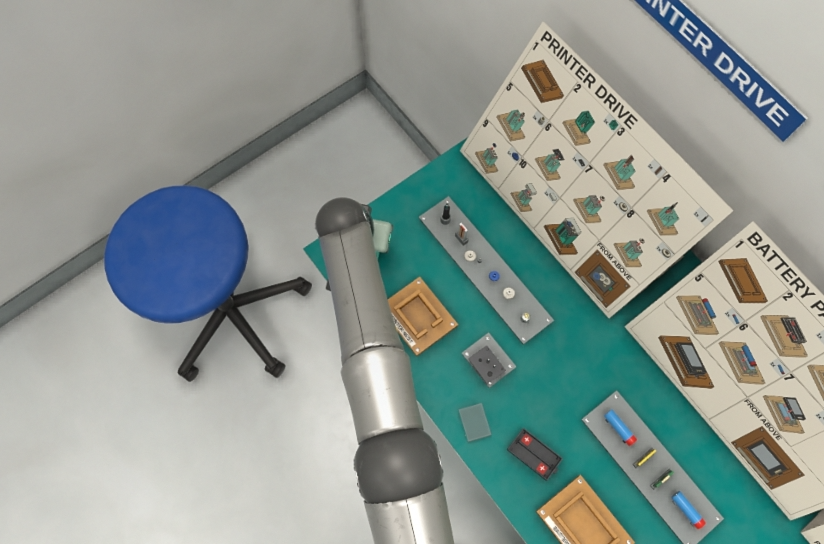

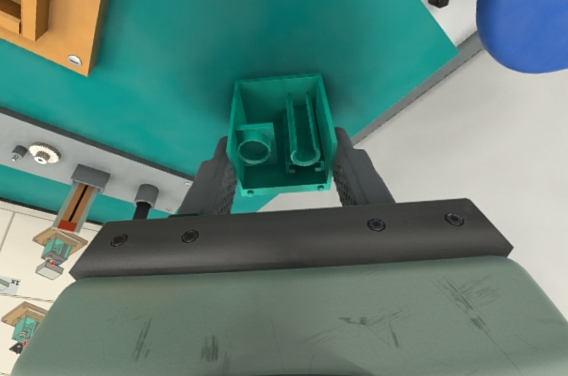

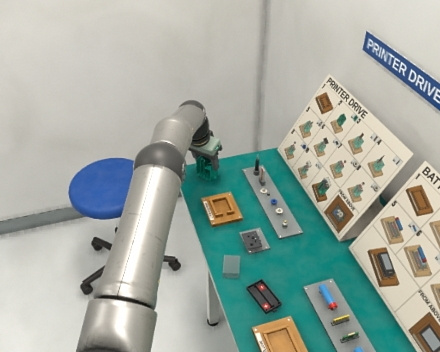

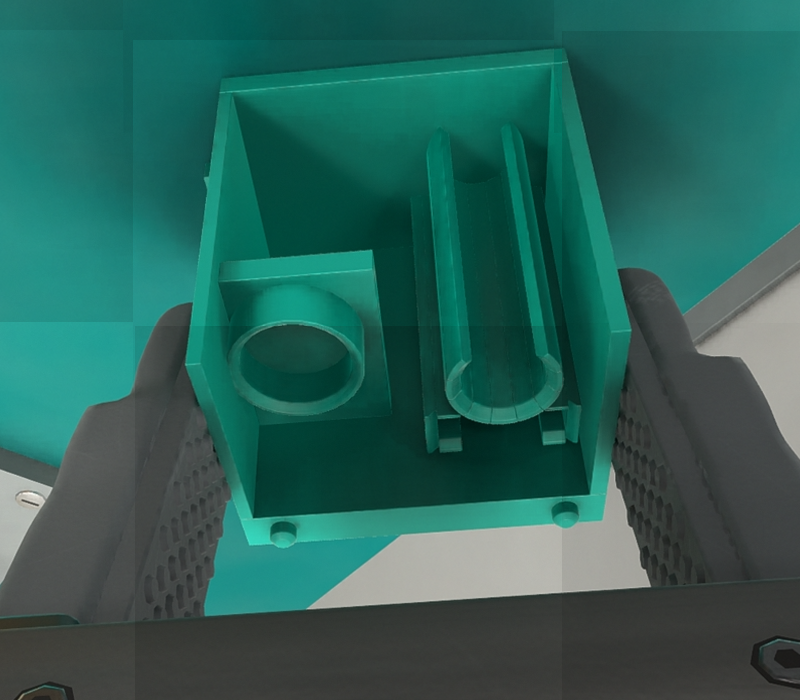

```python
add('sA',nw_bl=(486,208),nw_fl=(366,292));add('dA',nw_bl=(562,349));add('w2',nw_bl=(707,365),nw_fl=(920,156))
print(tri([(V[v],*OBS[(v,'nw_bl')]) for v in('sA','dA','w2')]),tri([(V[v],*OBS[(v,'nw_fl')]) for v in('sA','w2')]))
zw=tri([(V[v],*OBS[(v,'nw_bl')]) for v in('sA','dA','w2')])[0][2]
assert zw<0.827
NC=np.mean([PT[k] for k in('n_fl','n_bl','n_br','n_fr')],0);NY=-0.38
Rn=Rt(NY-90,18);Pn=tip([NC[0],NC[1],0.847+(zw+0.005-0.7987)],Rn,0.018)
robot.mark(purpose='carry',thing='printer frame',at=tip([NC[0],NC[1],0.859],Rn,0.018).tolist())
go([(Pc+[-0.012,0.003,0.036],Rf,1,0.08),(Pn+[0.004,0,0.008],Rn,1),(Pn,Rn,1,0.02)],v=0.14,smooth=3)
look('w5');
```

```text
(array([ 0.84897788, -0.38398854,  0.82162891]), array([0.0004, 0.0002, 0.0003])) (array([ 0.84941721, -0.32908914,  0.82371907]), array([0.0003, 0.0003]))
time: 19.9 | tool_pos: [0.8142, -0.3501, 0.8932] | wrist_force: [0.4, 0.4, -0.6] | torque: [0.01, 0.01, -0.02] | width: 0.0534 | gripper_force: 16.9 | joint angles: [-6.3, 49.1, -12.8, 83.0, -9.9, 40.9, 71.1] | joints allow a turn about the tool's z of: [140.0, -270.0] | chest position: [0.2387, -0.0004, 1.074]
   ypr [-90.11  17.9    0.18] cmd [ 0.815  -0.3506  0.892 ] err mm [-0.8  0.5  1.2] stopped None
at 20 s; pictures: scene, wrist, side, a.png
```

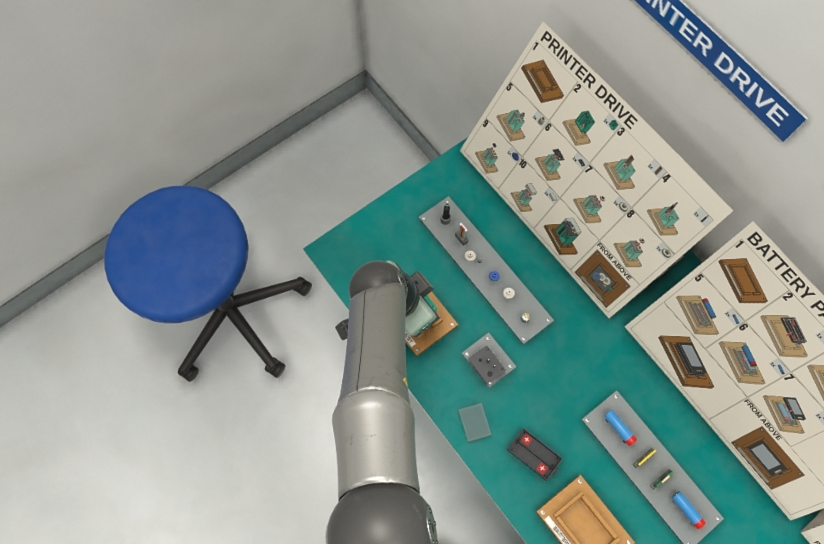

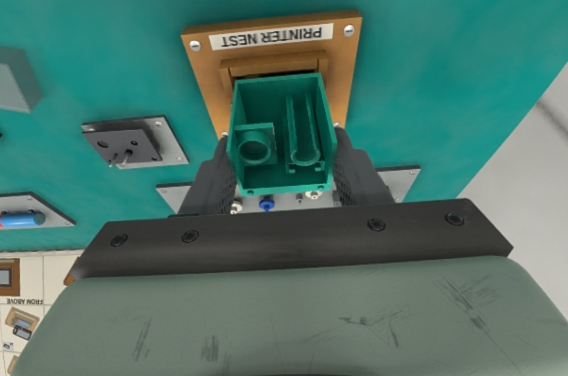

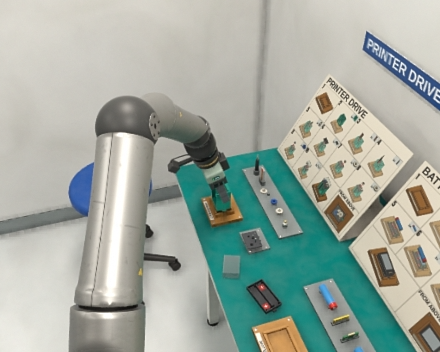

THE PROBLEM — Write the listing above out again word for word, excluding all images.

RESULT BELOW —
```python
add('sA',nw_bl=(486,208),nw_fl=(366,292));add('dA',nw_bl=(562,349));add('w2',nw_bl=(707,365),nw_fl=(920,156))
print(tri([(V[v],*OBS[(v,'nw_bl')]) for v in('sA','dA','w2')]),tri([(V[v],*OBS[(v,'nw_fl')]) for v in('sA','w2')]))
zw=tri([(V[v],*OBS[(v,'nw_bl')]) for v in('sA','dA','w2')])[0][2]
assert zw<0.827
NC=np.mean([PT[k] for k in('n_fl','n_bl','n_br','n_fr')],0);NY=-0.38
Rn=Rt(NY-90,18);Pn=tip([NC[0],NC[1],0.847+(zw+0.005-0.7987)],Rn,0.018)
robot.mark(purpose='carry',thing='printer frame',at=tip([NC[0],NC[1],0.859],Rn,0.018).tolist())
go([(Pc+[-0.012,0.003,0.036],Rf,1,0.08),(Pn+[0.004,0,0.008],Rn,1),(Pn,Rn,1,0.02)],v=0.14,smooth=3)
look('w5');
```

```text
(array([ 0.84897788, -0.38398854,  0.82162891]), array([0.0004, 0.0002, 0.0003])) (array([ 0.84941721, -0.32908914,  0.82371907]), array([0.0003, 0.0003]))
time: 19.9 | tool_pos: [0.8142, -0.3501, 0.8932] | wrist_force: [0.4, 0.4, -0.6] | torque: [0.01, 0.01, -0.02] | width: 0.0534 | gripper_force: 16.9 | joint angles: [-6.3, 49.1, -12.8, 83.0, -9.9, 40.9, 71.1] | joints allow a turn about the tool's z of: [140.0, -270.0] | chest position: [0.2387, -0.0004, 1.074]
   ypr [-90.11  17.9    0.18] cmd [ 0.815  -0.3506  0.892 ] err mm [-0.8  0.5  1.2] stopped None
at 20 s; pictures: scene, wrist, side, a.png
```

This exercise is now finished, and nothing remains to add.